5 Ways to Help Election Trauma

Our election night party kicked off with chatter and anticipation. Bowls of chips, guacamole and pico de gallo piled the coffee table, a culinary nose-thumbing toward the Republican candidate. Our guests included a ninety-six-year-old woman who cast her first vote for FDR, an African-American woman from Harlem, a woman of Turkish-Arab descent, and a 24-year-old law student. Three of us wore all white. My husband and another close male friend completed the group, all of us ready to cheer on the country’s first woman president.

By midnight one friend was in tears. Another obsessively cleaned my kitchen to drown out CNN. Yet another fled the apartment to walk my dog. The last phoned all her organizer contacts in Ohio, Michigan, and North Carolina to find out what on planet earth was happening.

This morning, in phone calls, texts and emails, we shared our feeling of numbness, stupefaction, and inability to cope with the day. I belong to half a dozen Facebook women’s writing groups. There, the word being used is “wordlessness.”

The result of this election has produced emotional shock, what psychologists call an “acute stress reaction.” It’s the emotional equivalent of medical shock, which drops your blood pressure and can be life threatening.

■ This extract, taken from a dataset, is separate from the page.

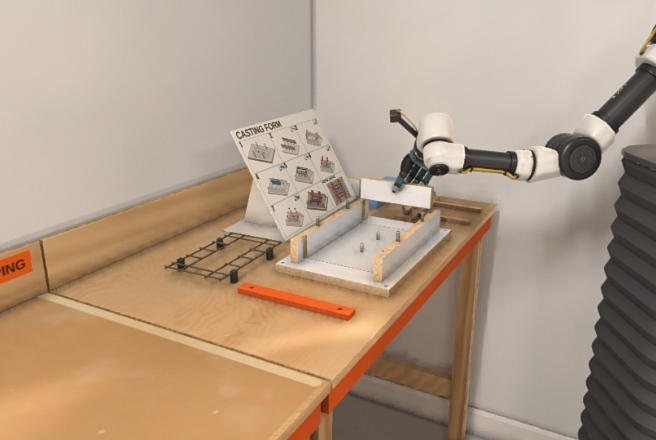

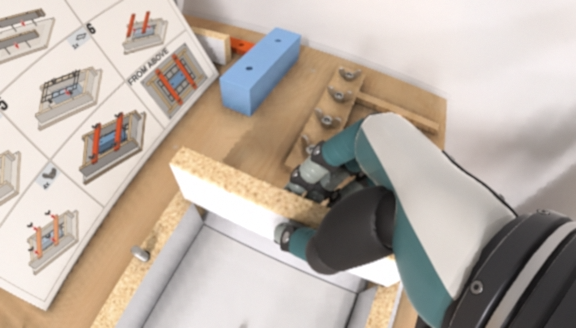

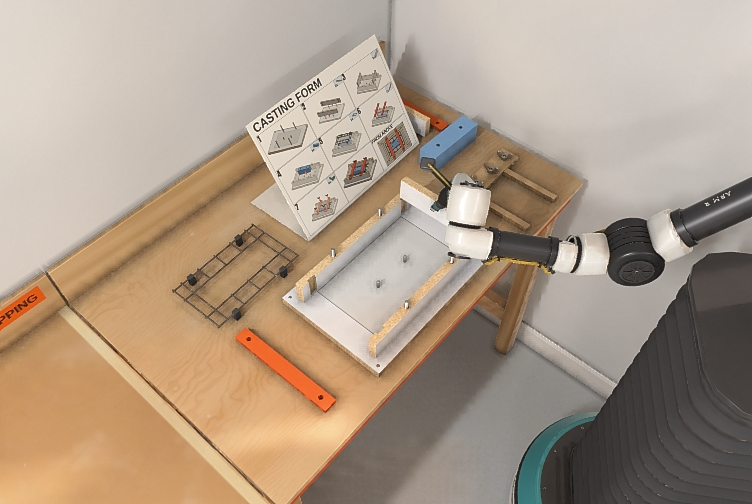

Emotional shock is what happens when you learn a family member has cancer, when a pet dies, or when you are fired from a job. The symptoms: You feel disoriented; you may not be able to think straight or make decisions; you can’t focus. You feel suddenly thrust into a new reality that was never “supposed” to happen. You may have physical symptoms such as insomnia, racing heartbeat, or fatigue. For those who have echoes from the past, such as a similar childhood trauma, the effects can be amplified.

Like a patient recently diagnosed, you may turn to Google for answers. With election-night trauma, instead of searching for prognoses and symptoms, you might find yourself typing, “impeachment,” or “limits on executive power.”

Here are some things experts recommend to help with emotional shock:

1. Get up and get out

Your nervous system can get “stuck” in arousal and fear. Going for a walk will help dissipate the adrenaline.

2. Calm your nerves

As most who do yoga and meditation know, you have a surprising amount of control over your own nervous system. If you know how, try mindful breathing. If this is new to you, look up “guided meditation” wherever you get your music or podcasts.

3. Take care of yourself

Today would be the day to make sure you drink enough water, eat well, and get a good night’s rest.

4. Write

For those writer friends who find themselves “wordless,” put a few sentences down on paper. I can attest from this short post, it helps.

5. Be around others

You may want to avoid this because you don’t want to talk about what just happened. That’s fine. Rehashing the news may make things worse. But a feeling of connecting with others will relieve your numbness, fear and isolation.

Both last night and this morning, everyone from our the election party said, if things were going to turn out this way, we’re glad, at least, we have each other.